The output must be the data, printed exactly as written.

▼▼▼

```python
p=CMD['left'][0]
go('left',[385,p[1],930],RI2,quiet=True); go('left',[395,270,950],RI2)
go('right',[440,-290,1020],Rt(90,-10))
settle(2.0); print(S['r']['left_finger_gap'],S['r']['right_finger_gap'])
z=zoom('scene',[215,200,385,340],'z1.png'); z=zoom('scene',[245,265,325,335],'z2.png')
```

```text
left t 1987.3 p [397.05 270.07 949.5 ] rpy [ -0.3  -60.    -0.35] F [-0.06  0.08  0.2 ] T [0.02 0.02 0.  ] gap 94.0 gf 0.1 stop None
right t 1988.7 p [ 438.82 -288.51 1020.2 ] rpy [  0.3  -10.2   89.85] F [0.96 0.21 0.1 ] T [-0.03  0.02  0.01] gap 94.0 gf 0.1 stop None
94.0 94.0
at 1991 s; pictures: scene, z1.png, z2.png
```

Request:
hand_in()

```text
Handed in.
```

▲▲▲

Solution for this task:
```python
p=CMD['left'][0]
go('left',[385,p[1],930],RI2,quiet=True); go('left',[395,270,950],RI2)
go('right',[440,-290,1020],Rt(90,-10))
settle(2.0); print(S['r']['left_finger_gap'],S['r']['right_finger_gap'])
z=zoom('scene',[215,200,385,340],'z1.png'); z=zoom('scene',[245,265,325,335],'z2.png')
```

```text
left t 1987.3 p [397.05 270.07 949.5 ] rpy [ -0.3  -60.    -0.35] F [-0.06  0.08  0.2 ] T [0.02 0.02 0.  ] gap 94.0 gf 0.1 stop None
right t 1988.7 p [ 438.82 -288.51 1020.2 ] rpy [  0.3  -10.2   89.85] F [0.96 0.21 0.1 ] T [-0.03  0.02  0.01] gap 94.0 gf 0.1 stop None
94.0 94.0
at 1991 s; pictures: scene, z1.png, z2.png
```

Request:
hand_in()

```text
Handed in.
```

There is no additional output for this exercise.